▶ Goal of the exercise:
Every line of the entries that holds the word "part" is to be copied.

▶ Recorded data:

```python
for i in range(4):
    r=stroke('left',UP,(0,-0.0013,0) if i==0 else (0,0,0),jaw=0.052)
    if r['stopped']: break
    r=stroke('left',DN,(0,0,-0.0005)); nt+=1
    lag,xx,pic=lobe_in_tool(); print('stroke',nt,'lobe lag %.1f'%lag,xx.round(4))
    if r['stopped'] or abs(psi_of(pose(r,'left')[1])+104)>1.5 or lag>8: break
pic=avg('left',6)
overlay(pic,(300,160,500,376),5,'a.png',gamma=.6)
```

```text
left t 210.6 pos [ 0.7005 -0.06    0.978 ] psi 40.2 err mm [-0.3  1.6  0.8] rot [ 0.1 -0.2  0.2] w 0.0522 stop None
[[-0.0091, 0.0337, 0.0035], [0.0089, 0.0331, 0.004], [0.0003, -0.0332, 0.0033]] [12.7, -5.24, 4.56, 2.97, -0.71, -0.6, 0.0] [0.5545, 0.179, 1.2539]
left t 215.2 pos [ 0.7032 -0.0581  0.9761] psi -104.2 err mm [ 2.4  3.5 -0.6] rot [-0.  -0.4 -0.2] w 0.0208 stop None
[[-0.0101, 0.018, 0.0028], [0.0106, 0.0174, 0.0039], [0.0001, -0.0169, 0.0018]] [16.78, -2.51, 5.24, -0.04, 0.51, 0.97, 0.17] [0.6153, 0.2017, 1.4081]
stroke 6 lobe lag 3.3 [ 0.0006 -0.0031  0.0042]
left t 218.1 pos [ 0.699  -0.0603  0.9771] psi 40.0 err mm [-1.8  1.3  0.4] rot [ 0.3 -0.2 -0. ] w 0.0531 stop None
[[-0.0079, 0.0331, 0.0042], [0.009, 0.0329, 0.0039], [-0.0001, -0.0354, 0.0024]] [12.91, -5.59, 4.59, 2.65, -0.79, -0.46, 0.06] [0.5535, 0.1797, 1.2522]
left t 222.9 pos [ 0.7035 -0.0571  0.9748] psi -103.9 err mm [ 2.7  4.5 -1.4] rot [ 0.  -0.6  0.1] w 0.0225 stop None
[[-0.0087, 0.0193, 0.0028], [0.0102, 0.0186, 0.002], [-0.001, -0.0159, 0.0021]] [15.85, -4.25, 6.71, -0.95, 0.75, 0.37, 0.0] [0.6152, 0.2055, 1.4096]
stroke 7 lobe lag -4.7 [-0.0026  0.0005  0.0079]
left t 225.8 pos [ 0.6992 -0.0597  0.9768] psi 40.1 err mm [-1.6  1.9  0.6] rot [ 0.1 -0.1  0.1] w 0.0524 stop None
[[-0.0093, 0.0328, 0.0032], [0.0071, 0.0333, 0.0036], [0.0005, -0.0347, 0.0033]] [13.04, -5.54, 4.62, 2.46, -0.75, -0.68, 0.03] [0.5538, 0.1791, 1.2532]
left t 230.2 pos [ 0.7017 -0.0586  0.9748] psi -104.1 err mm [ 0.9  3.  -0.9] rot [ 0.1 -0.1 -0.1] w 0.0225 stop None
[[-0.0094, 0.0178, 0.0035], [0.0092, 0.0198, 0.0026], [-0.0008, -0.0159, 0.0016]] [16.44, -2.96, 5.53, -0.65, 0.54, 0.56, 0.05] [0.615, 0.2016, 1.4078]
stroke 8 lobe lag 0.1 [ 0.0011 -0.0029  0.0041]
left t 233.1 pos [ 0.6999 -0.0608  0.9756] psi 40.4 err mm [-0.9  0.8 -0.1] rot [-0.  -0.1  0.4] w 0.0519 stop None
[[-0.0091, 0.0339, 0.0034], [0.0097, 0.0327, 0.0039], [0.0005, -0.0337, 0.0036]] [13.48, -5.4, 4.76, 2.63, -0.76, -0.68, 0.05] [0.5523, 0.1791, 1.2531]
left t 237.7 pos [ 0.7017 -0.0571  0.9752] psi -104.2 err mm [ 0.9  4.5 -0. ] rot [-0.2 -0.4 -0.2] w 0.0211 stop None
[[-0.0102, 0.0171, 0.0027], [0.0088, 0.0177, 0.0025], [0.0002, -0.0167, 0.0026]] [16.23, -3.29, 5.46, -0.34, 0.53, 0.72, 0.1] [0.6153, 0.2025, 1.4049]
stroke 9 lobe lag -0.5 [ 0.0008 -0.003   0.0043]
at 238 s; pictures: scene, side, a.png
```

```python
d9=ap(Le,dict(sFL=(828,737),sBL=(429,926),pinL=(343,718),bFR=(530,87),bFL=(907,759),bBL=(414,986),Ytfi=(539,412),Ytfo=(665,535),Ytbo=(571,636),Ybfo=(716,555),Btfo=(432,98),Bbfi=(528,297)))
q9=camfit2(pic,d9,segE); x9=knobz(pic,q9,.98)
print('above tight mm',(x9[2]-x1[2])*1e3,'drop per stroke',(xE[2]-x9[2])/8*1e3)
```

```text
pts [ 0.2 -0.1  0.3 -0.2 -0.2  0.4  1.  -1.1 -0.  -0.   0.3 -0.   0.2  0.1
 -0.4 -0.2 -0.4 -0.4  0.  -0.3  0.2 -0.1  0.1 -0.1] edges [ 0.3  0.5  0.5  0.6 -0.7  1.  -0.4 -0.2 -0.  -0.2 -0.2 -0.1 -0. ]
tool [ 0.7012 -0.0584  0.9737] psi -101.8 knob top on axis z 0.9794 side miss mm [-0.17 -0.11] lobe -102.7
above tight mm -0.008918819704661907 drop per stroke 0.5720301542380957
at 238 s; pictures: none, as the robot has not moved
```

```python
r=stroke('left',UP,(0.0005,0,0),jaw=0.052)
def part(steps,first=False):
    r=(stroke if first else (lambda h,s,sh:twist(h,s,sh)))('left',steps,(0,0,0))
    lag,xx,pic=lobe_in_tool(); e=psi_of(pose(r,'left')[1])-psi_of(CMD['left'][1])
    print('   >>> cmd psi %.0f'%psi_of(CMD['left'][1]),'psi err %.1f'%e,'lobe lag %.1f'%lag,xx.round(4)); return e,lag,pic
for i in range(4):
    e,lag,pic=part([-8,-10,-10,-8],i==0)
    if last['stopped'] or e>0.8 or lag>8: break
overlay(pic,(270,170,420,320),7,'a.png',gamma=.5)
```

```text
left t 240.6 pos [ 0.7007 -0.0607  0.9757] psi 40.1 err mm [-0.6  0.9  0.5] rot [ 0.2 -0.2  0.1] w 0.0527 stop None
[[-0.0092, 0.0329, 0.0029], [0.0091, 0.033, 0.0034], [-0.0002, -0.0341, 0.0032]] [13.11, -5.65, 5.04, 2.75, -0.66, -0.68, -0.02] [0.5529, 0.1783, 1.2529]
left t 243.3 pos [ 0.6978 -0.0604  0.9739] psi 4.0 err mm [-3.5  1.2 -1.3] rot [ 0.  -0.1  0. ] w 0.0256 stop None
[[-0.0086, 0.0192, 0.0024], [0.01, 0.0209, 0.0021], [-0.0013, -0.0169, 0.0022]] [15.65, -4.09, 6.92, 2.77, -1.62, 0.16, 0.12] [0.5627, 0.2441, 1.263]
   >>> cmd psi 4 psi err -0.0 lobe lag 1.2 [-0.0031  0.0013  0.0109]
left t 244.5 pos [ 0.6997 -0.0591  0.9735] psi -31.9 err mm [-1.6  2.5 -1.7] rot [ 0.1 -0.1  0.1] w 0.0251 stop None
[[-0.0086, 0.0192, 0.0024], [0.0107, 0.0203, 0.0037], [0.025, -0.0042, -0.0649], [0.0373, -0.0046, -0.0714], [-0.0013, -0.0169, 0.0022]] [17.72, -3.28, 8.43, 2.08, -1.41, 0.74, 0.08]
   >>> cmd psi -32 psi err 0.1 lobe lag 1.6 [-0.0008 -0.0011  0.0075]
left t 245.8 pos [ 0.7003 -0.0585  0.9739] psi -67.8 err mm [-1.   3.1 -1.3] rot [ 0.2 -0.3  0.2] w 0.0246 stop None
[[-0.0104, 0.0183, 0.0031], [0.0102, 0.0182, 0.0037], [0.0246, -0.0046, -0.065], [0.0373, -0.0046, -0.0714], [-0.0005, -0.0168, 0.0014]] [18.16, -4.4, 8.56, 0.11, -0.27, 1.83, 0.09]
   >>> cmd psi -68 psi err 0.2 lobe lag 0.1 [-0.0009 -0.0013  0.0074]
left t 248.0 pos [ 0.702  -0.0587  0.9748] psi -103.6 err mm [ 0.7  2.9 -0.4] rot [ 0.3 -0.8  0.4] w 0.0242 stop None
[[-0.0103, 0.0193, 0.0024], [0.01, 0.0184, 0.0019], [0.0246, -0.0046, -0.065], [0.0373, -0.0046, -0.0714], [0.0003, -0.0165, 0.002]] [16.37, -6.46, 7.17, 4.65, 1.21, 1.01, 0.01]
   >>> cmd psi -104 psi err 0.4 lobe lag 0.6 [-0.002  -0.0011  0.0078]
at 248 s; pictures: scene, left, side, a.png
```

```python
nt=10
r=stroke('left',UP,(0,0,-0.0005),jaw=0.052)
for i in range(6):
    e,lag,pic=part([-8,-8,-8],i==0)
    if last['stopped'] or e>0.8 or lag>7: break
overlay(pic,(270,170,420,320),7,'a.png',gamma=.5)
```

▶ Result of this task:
def part(steps,first=False):
    e,lag,pic=part([-8,-10,-10,-8],i==0)
    e,lag,pic=part([-8,-8,-8],i==0)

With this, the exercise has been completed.